El dios de los Cielos reunió a los dioses en en conciliábulo y, tras deliberar, decidieron limitar severamente, el número de humanos. Para eso, lanzaron una plaga mortífera sobre la tierra.
Mas el hijo menor de An, el dios de las aguas, el mañoso Enki, conocedor de toda clase de trucos con los que solucionar, por las buenas o las malas, toda clase de problemas, decidió advertir a los hombres del peligro que corrían, y explicarles cómo sobrevivir a la amenaza. Los humanos eran sus criaturas: los había modelado con barro. No podía echarlos a perder. Así, cuando una inmisericorde sequía se abatió sobre la tierra, los humanos, aconsejados por el dios Enki, empezaron a dirigir todas sus oraciones hacia el dios de las tormentas quien, halagado, y apiadado, abrió finalmente las compuertas del cielo. Los humanos se salvaron. Y volvieron a crecer.
El dios del Cielo, entonces, volvió a reunir a los dioses en un cónclave, y decidió castigar a los hombres con una nueva y más grave plaga. De nuevo Enki intervino y halló la manera de que los hombres se sobrepusieran a este nuevo cataclismo.
La situación se repitió tres veces.
Cuando la cuarta, el dios del Cielo, no solo planificó la más mortífera destrucción -que acabaría con todos los humanos- sino que exigió que ningún dios se dirigiera a aquéllos. Las órdenes del Cielo debían cumplirse. El dios Enki, esta vez, no podía traicionar al Cielo.
Pero el dios del cielo había exigido que nadie hablara con los humanos, pero no que no se hablara con otros seres o entes.
He aquí, entonces, que Enki se dirigió a los cañaverales, "soplándoles" lo que iba a ocurrir, justo en el momento en que Utnapishtim, un humano, navegaba por las marismas, rozando los juncos que, agitados por el viento, amplificaban los soplos.
Es así como Utnapishtim supo qué iba a ocurrir y cómo debía actuar. Utnapishtim era un hombre sabio y prudente. Era un sacerdote al cuidado del templo de Enki, precisamente. Oyó que debía apartarse de la ciudad y construir un arca de madera calafeteada, tan grande como el mundo, en la que encerraría ejemplares de todos los animales, y representantes de todos los gremios, en cuanto cayeran las primeras gotas.
Pues el definitivo castigo divino iba a ser un diluvio que anegaría la tierra y ahogaría a todos los pobladores.
Mas, preguntó Utnapishtim, cómo podría ausentarse de la ciudad y desatender el templo, sin levantar sospechas.

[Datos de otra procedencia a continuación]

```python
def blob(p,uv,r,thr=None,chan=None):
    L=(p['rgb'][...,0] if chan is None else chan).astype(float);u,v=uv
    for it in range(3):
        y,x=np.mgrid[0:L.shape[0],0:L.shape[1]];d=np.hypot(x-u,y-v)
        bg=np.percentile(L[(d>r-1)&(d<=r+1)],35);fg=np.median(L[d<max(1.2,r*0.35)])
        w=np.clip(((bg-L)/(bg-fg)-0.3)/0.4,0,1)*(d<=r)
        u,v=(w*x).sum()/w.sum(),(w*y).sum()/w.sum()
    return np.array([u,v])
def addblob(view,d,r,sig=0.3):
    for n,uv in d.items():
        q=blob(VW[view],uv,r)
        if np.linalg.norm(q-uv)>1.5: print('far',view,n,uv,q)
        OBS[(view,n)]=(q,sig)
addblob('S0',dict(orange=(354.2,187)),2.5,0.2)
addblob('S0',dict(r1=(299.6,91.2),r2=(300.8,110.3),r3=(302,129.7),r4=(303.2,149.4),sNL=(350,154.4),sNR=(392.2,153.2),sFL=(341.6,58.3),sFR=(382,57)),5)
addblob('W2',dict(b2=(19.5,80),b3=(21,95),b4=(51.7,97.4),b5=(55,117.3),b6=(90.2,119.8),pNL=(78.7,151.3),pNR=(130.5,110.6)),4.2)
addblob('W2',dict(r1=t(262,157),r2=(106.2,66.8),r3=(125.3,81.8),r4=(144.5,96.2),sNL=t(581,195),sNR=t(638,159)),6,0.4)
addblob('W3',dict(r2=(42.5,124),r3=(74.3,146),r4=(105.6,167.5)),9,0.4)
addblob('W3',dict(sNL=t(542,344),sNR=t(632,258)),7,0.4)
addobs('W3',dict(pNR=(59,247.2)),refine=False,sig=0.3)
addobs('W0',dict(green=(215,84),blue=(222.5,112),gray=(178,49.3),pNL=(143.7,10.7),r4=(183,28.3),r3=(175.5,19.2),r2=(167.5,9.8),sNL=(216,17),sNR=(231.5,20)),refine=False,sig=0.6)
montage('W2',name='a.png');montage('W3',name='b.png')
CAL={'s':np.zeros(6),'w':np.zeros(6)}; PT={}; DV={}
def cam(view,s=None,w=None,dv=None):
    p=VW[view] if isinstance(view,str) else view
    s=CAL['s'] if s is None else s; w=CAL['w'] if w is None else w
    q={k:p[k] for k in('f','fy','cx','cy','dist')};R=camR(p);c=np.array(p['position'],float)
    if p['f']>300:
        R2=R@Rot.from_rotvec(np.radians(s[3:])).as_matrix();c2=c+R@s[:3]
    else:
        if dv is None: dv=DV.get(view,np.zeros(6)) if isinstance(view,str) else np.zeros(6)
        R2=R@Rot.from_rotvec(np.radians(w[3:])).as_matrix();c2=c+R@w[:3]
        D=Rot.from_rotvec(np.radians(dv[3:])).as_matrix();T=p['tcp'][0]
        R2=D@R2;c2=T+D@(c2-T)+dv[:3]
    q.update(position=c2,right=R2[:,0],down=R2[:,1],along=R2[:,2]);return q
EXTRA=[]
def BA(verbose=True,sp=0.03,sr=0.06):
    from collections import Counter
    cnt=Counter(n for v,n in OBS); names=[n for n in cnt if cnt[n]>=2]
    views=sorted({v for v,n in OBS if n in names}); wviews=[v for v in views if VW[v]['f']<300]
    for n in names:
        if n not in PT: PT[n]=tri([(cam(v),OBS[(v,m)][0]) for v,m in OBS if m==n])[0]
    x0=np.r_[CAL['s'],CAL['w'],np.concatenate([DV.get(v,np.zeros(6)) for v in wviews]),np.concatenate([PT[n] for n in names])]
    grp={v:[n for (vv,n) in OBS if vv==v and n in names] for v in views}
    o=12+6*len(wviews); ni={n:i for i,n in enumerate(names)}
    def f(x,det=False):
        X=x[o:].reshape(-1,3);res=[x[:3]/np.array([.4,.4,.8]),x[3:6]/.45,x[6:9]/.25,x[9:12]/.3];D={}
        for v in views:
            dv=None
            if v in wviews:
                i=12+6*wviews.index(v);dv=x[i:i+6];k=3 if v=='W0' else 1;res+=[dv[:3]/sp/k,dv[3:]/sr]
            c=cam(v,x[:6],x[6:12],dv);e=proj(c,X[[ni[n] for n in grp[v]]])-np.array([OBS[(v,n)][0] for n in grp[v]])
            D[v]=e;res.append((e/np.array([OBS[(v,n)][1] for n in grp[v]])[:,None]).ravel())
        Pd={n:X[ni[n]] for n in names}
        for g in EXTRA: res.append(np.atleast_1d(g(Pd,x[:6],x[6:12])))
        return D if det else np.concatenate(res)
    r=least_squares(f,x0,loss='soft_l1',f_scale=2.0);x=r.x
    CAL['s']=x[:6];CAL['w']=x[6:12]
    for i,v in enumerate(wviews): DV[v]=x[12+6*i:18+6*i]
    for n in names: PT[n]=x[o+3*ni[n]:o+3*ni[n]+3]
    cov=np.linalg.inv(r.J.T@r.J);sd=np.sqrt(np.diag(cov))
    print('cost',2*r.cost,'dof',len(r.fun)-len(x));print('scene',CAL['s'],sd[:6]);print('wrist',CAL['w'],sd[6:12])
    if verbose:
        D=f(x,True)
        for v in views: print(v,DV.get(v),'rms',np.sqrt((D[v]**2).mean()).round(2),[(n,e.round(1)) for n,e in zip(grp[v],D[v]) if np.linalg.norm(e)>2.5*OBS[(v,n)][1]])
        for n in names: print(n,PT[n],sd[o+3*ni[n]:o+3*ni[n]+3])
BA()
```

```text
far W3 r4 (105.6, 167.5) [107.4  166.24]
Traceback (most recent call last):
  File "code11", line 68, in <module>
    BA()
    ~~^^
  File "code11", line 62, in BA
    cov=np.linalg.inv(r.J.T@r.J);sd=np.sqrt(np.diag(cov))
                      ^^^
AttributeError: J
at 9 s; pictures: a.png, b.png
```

Los juncos le contestaron que decía contar que había sido apartado de la vida comunitaria por una señal divina, a fin que no disfrutara de unos bienes que iban a caer del cielo. Explicaría que Enki lo odiaba: No mentiría; el término que se traduce por odiar también indica una señal mágica; que es lo que había ocurrido.
Los bienes iban a ser un verdadero maná: un tipo de galletas; alimentos dulces en abundancia.
La palabra que Enki utilizó era kukkum: un tipo de pastel.
Pero kukkum, sin duda, sonaría como kukkûm: tinieblas.
Utnapishtim tampoco mentiría a sus conciudadanos.
Pues en cuando las tinieblas se abatieron sobre la tierra, Adad, el dios de las tormentas avanzó, los dioses de la peste y de los infiernos, Erra y Nergal, abrieron las compuertas del cielo, y el dios de la guerra Ninurta hizo que los pantanos desbordaran. El diluvio, que duraría seis noches y siete días, se desató.
Agradezco al arquitecto Marc Marín, doctorando en arquitectura y arqueología del Próximo Oriente antiguo, estudioso de asiriología, en la Universidad de Filadelfia, el comentario sobre este punto esencial del Mito del Diluvio.